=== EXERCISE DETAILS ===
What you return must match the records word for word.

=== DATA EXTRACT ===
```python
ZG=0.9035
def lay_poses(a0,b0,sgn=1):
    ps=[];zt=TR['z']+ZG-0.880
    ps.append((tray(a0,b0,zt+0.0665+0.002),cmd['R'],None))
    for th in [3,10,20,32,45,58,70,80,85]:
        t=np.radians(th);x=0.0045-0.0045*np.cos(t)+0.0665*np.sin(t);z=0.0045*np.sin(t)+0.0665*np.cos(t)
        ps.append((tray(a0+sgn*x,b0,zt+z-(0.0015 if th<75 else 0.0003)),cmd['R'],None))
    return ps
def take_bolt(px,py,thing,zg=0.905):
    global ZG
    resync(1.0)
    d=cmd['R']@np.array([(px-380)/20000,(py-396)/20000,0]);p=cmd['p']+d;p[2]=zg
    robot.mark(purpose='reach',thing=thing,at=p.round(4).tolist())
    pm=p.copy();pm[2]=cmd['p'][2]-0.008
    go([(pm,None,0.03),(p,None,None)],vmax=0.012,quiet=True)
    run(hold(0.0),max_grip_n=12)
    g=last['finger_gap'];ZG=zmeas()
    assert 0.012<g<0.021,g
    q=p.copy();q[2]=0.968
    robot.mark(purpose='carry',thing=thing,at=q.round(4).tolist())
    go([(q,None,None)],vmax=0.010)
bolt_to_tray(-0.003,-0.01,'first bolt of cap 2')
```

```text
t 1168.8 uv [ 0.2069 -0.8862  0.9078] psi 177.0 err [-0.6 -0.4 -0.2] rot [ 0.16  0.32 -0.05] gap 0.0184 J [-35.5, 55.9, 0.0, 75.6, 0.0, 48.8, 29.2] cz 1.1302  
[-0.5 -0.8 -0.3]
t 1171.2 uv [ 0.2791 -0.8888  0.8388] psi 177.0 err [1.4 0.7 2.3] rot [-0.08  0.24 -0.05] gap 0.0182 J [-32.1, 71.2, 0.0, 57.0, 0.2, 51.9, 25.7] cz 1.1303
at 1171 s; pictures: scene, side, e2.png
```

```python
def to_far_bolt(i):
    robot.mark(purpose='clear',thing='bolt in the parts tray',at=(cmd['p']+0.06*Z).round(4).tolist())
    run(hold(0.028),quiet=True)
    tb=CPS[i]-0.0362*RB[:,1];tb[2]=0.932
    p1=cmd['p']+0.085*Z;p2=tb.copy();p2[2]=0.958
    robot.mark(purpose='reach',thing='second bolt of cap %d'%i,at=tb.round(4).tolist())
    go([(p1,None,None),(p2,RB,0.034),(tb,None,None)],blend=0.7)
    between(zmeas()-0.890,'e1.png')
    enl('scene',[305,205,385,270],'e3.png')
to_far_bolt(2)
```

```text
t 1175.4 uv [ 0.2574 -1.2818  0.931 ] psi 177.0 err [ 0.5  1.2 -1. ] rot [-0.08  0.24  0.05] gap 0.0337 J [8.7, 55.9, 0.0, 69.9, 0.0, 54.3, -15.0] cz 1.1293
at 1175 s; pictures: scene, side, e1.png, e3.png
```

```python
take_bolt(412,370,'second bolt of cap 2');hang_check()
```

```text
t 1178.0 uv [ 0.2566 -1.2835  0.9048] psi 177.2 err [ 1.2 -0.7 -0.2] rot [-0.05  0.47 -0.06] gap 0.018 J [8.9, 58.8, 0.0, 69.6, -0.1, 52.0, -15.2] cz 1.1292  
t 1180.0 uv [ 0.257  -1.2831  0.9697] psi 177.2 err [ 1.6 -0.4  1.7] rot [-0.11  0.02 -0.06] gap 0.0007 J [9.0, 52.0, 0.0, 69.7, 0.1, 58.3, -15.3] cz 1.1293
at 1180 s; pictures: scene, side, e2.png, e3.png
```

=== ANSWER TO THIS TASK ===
```python
ZG=0.9035
def lay_poses(a0,b0,sgn=1):
    ps=[];zt=TR['z']+ZG-0.880
    ps.append((tray(a0,b0,zt+0.0665+0.002),cmd['R'],None))
    for th in [3,10,20,32,45,58,70,80,85]:
        t=np.radians(th);x=0.0045-0.0045*np.cos(t)+0.0665*np.sin(t);z=0.0045*np.sin(t)+0.0665*np.cos(t)
        ps.append((tray(a0+sgn*x,b0,zt+z-(0.0015 if th<75 else 0.0003)),cmd['R'],None))
    return ps
def take_bolt(px,py,thing,zg=0.905):
    global ZG
    resync(1.0)
    d=cmd['R']@np.array([(px-380)/20000,(py-396)/20000,0]);p=cmd['p']+d;p[2]=zg
    robot.mark(purpose='reach',thing=thing,at=p.round(4).tolist())
    pm=p.copy();pm[2]=cmd['p'][2]-0.008
    go([(pm,None,0.03),(p,None,None)],vmax=0.012,quiet=True)
    run(hold(0.0),max_grip_n=12)
    g=last['finger_gap'];ZG=zmeas()
    assert 0.012<g<0.021,g
    q=p.copy();q[2]=0.968
    robot.mark(purpose='carry',thing=thing,at=q.round(4).tolist())
    go([(q,None,None)],vmax=0.010)
bolt_to_tray(-0.003,-0.01,'first bolt of cap 2')
```

```text
t 1168.8 uv [ 0.2069 -0.8862  0.9078] psi 177.0 err [-0.6 -0.4 -0.2] rot [ 0.16  0.32 -0.05] gap 0.0184 J [-35.5, 55.9, 0.0, 75.6, 0.0, 48.8, 29.2] cz 1.1302  
[-0.5 -0.8 -0.3]
t 1171.2 uv [ 0.2791 -0.8888  0.8388] psi 177.0 err [1.4 0.7 2.3] rot [-0.08  0.24 -0.05] gap 0.0182 J [-32.1, 71.2, 0.0, 57.0, 0.2, 51.9, 25.7] cz 1.1303
at 1171 s; pictures: scene, side, e2.png
```

```python
def to_far_bolt(i):
    robot.mark(purpose='clear',thing='bolt in the parts tray',at=(cmd['p']+0.06*Z).round(4).tolist())
    run(hold(0.028),quiet=True)
    tb=CPS[i]-0.0362*RB[:,1];tb[2]=0.932
    p1=cmd['p']+0.085*Z;p2=tb.copy();p2[2]=0.958
    robot.mark(purpose='reach',thing='second bolt of cap %d'%i,at=tb.round(4).tolist())
    go([(p1,None,None),(p2,RB,0.034),(tb,None,None)],blend=0.7)
    between(zmeas()-0.890,'e1.png')
    enl('scene',[305,205,385,270],'e3.png')
to_far_bolt(2)
```

```text
t 1175.4 uv [ 0.2574 -1.2818  0.931 ] psi 177.0 err [ 0.5  1.2 -1. ] rot [-0.08  0.24  0.05] gap 0.0337 J [8.7, 55.9, 0.0, 69.9, 0.0, 54.3, -15.0] cz 1.1293
at 1175 s; pictures: scene, side, e1.png, e3.png
```

```python
take_bolt(412,370,'second bolt of cap 2');hang_check()
```

```text
t 1178.0 uv [ 0.2566 -1.2835  0.9048] psi 177.2 err [ 1.2 -0.7 -0.2] rot [-0.05  0.47 -0.06] gap 0.018 J [8.9, 58.8, 0.0, 69.6, -0.1, 52.0, -15.2] cz 1.1292  
t 1180.0 uv [ 0.257  -1.2831  0.9697] psi 177.2 err [ 1.6 -0.4  1.7] rot [-0.11  0.02 -0.06] gap 0.0007 J [9.0, 52.0, 0.0, 69.7, 0.1, 58.3, -15.3] cz 1.1293
at 1180 s; pictures: scene, side, e2.png, e3.png
```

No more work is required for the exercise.